Socrates famously predicted (wrongly) that the new invention “writing” would result in the demise of mankind’s ability to remember anything.

A whole chorus of opponents decried the arrival of the printing press in Europe in the fifteenth century, ranging from religious hostility that feared (rightly as it turned out) that printing would hasten the spread of Reformation theologies that undermined the authority of the Catholic Church to economic hostility from scribes, illuminators, and others who had built their livelihoods and, indeed, entire industries around the copying and circulation of manuscript codices.

In 1927, Jack Warner (of Warner Brothers) shrugged off the then-new fad for movies with accompanying audio tracks: “Who the hell wants to hear actors talk?” he infamously, and incorrectly, quipped.

The advent of the computer and digital communication were supposed to send material documents to the recycling bin of history...but, as Abigail Sellen and Richard Harper famously revealed in their The Myth of the Paperless Office, precisely the opposite has happened: we use more paper than ever before; indeed, the use of email alone has caused a 40 percent increase in paper use in the average office setting over the last two decades.

And, of course, e-books -- such as the unfortunately named Amazon Kindle -- are widely forecasted (by forecasters eager to sell their books, magazines, and newspapers) to lay to rest the traditional printed codex. But, as the Guardian pointed out in 2007, such hysterics are often divorced from any version of current reality as we know it: books remain popular, tactile, emotional, visceral, historical, and communal in ways that digital books never can be. As the Guardian op-ed points out, video games have not yet put to death sports in the “real world”. Visions of a book-less world have been around since at least 1894.

Of course, the common thread running through these misjudgments -- the thread that unites, for example, all of the blog-posts and editorials that salivate at the hip “new” idea of the death of books -- is the dualist misconception that one media necessarily replaces another.

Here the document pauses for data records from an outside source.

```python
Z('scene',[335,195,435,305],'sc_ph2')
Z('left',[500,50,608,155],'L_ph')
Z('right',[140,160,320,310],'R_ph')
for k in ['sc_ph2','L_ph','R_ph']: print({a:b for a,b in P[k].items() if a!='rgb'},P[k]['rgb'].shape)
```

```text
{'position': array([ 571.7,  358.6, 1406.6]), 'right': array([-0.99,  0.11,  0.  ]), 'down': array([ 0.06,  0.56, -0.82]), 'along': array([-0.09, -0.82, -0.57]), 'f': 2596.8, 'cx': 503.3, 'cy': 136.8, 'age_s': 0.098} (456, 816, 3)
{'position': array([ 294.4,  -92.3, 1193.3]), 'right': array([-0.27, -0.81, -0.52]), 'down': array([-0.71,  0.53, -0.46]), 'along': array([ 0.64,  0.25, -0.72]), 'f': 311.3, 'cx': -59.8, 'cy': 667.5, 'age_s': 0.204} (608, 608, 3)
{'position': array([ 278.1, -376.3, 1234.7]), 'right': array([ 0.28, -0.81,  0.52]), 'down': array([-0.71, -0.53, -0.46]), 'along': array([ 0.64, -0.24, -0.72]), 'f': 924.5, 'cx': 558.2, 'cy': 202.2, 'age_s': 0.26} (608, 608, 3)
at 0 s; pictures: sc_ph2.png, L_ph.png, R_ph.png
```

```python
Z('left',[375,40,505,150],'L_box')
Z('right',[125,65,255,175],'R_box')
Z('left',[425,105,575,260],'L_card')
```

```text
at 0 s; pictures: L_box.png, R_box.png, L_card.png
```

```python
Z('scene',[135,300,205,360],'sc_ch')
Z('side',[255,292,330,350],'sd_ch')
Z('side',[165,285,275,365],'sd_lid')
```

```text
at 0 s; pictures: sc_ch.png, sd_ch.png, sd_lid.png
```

This error is particularly easy to buy into in a commercial, capitalist society -- a setting in which we are trained to think that the market can only support one media, one product, one company, and that competition is a zero-sum game.

This insipid view may explain, say, car or shoe sales. But it has been proven insufficient for describing information media for over three thousand years.

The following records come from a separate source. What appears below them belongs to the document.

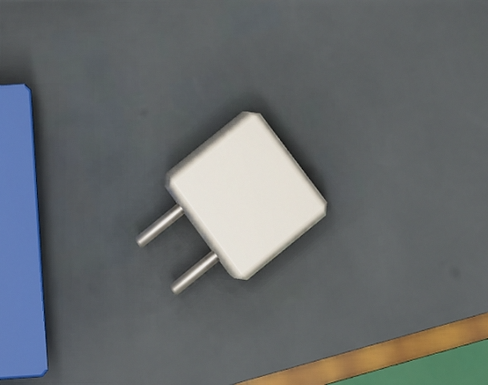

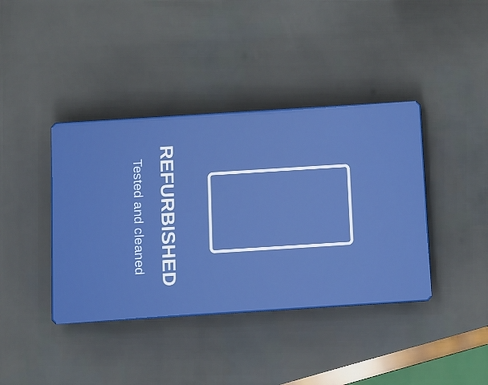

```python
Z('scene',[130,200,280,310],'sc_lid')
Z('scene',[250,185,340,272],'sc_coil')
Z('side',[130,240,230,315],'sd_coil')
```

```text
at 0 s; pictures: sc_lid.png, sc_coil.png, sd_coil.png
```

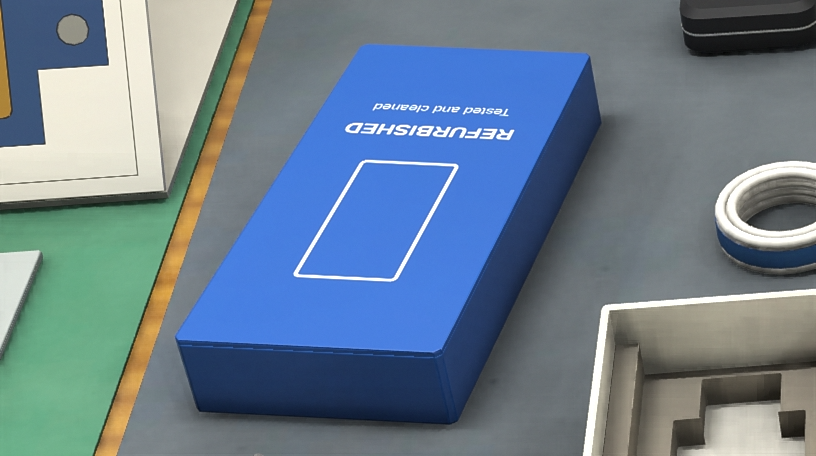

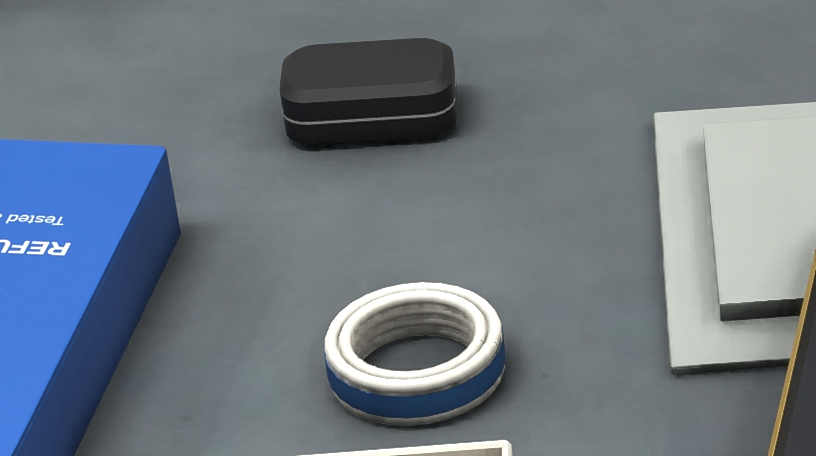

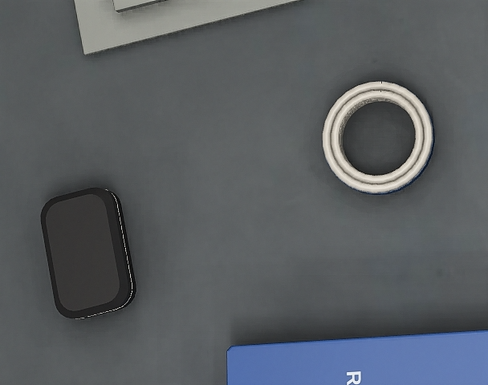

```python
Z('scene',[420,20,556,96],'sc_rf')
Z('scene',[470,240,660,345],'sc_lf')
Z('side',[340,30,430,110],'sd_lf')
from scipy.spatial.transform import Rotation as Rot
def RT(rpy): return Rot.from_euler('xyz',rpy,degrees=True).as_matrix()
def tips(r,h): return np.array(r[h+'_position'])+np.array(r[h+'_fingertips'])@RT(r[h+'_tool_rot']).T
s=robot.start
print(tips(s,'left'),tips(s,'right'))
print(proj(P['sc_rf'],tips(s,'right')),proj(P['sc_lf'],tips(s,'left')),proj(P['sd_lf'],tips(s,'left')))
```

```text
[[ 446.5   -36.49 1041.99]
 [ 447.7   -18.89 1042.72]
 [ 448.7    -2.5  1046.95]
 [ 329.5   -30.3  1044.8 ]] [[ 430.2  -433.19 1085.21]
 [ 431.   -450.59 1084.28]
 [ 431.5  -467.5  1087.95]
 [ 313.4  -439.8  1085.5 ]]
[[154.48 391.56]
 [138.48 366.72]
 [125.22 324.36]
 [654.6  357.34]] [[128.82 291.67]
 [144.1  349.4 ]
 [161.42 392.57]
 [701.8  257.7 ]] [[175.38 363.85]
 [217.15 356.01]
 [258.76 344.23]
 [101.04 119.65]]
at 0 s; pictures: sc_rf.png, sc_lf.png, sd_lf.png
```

New forms of information media transform the old ones and coexist with them, but they rarely fully displace them. People continued to remember things after the invention of writing; people continued to use handwritten manuscripts (and the Catholic Church survived) after the invention of print; people continued to use paper documents after the digital revolution. Even silent films -- though no longer a common form of film themselves -- shaped the principle (often taken for granted as a “given”) that movies are meant to be primarily visual storytelling devices.

The assumption that the new eliminates the old also relies upon the misconception of a teleological arch in the development of media; that is, that every new form is an improvement of the old and that it thus moves us further along some (artificial) linear pathway towards an idealized end-point. Thus commentators, pontificators, and other bloviators -- eager to position themselves as part of and even contributors to the demise of the old and hence the rise of the (profitable) new -- perpetuate the mythology.

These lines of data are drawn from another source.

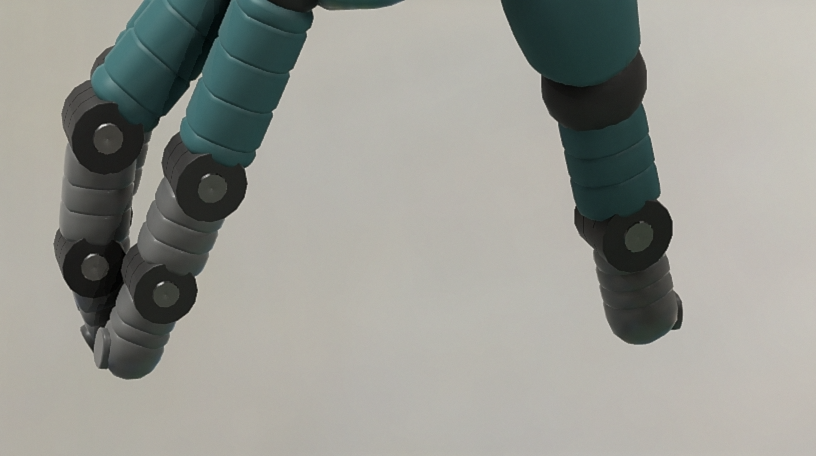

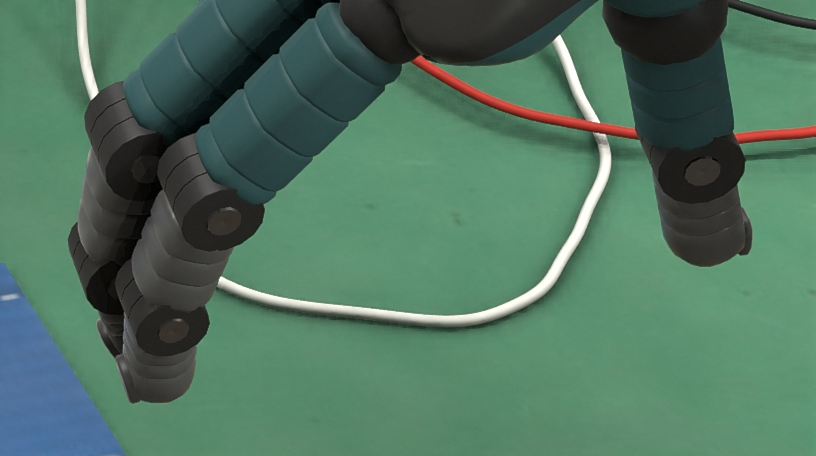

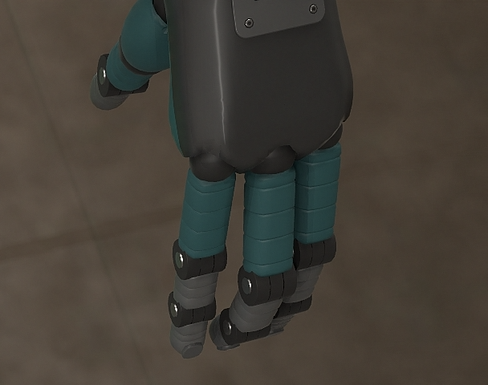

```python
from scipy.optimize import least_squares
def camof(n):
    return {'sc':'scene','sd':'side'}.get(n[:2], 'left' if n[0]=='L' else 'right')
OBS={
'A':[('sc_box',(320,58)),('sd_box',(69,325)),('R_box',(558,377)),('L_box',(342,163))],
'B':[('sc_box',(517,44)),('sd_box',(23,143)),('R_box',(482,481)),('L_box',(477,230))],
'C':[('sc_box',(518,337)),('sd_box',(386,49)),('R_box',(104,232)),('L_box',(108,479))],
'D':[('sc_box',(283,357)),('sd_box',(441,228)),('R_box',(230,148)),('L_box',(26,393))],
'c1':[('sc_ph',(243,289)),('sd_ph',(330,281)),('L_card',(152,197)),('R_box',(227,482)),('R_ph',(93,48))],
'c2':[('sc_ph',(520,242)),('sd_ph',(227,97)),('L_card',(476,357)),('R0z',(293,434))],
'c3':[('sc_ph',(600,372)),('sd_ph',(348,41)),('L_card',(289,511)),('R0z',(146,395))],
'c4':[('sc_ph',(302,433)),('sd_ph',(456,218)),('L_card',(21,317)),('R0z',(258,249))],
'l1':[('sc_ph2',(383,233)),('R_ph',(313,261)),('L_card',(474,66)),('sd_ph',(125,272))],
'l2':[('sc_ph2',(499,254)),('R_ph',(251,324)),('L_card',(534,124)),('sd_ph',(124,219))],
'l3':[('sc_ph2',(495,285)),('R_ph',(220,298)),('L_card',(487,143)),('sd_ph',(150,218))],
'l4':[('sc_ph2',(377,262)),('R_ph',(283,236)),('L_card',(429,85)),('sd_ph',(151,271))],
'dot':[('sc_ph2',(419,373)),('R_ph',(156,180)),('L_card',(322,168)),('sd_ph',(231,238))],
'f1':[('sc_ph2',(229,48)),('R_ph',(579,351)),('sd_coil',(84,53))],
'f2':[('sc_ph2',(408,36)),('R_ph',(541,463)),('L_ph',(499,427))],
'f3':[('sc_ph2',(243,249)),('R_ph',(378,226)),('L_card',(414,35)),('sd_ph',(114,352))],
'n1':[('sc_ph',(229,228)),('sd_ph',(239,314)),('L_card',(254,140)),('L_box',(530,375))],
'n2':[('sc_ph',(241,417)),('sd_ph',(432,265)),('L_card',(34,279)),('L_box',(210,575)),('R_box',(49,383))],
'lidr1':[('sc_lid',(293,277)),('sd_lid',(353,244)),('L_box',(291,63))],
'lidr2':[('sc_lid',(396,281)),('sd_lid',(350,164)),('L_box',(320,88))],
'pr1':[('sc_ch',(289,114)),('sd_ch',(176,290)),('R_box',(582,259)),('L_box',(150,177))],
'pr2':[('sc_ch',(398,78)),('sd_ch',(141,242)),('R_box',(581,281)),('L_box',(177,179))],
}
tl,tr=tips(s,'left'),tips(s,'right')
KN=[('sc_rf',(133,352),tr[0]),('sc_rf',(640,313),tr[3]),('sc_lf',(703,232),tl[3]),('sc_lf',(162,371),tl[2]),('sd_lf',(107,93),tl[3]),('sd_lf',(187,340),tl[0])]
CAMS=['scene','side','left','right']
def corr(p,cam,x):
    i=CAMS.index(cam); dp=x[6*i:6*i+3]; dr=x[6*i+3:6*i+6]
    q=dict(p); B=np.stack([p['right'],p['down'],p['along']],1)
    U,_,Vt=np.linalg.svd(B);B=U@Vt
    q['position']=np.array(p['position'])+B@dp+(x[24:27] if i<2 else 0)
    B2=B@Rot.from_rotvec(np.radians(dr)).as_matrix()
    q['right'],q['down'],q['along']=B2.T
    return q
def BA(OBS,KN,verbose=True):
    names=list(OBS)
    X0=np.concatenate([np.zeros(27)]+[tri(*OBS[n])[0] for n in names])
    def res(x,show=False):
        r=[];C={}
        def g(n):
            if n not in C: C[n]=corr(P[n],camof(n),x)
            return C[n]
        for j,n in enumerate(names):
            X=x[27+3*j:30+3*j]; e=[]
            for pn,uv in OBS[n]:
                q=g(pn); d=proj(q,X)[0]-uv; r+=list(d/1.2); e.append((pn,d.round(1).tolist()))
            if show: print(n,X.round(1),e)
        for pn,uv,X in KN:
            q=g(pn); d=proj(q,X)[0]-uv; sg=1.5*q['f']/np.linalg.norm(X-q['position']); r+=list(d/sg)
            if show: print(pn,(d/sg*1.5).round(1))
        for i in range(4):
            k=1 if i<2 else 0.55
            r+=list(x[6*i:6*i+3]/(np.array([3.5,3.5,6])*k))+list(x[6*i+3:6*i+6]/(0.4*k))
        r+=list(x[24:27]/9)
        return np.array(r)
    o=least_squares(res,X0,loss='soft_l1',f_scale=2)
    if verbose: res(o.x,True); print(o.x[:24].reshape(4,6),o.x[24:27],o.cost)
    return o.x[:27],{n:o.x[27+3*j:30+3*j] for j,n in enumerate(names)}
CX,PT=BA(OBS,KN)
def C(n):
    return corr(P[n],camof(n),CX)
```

This week’s book is a beautiful reminder of the pluralism of information media, and that forms of text, such as print and manuscript, do not merely coexist but that they also inform one another in a circular (rather than linear) relationship.

The book is Devoir des Vierges Chrestiennes (“The Duties of Christian Virgins”) and it is entirely handwritten. This particular manuscript is a “fair copy” of a printed book translated from English by the prolific French theologian Ambroise Paccori (1649-1730) and which appeared in its first French edition in octavo format published by Lottin of Paris in 1727 (a subsequent edition was published by an unknown stationer in 1736 and a third, in duodecimo format, followed from Butard of Paris in 1766).

Though born into a lower-class family, Paccori rose to prominence in the French church through his learning. For eighteen years, Paccori served a deacon and principal of the college of Ceauce, near Orleans in Normandy (surviving an attempted poisoning by a student in 1684) and he wrote some scholarly religious works in the late 1680s and into the 1690s. He retired from teaching in 1706, moved to a suburb of Paris, and embarked upon a full-time, late-life writing career, churning out dozens of influential theological and ascetic books, articles, chapters, and essays over the last three decades of his life.

The scribe, who is not identified in the book, has dated this copy Paris, 1738; his or her only addition to the text was a relieved “Fin 1738” on the final page.

It runs 559 pages, though there is one unpaginated title page leaf and four unpaginated leaves at the end (three for the table of contents and one blank). The binding is the original leather, now cracking slightly and with some looseness in the hinges, but otherwise intact; a gilded title (“Devoir des Vierge”) appears on the spine. The book includes a green silk ribbon page-marker attached to the spine. The page edges are red; the pages themselves are 10cm x 15.5cm and are of a conventional paper with 2cm vertical chain-lines.

The handwriting used in the book is an elegant and careful cursive (right-handed); plenty of space is left between lines for ascenders and descenders and the kerning is measured and consistent. Sometimes the lines drift a bit, but never severely. Throughout the book, the scribe has used brown ink, which varies little -- suggesting that it was mostly written in a short period of time. There are very few copying errors, and those that do appear are very quietly fixed with squiggled but clean overwriting. The tightness of the binding and the shallowness of the gutter suggests that the book was written on loose pages which were then bound into codex form (the apparent lack of gatherings seems to confirm this).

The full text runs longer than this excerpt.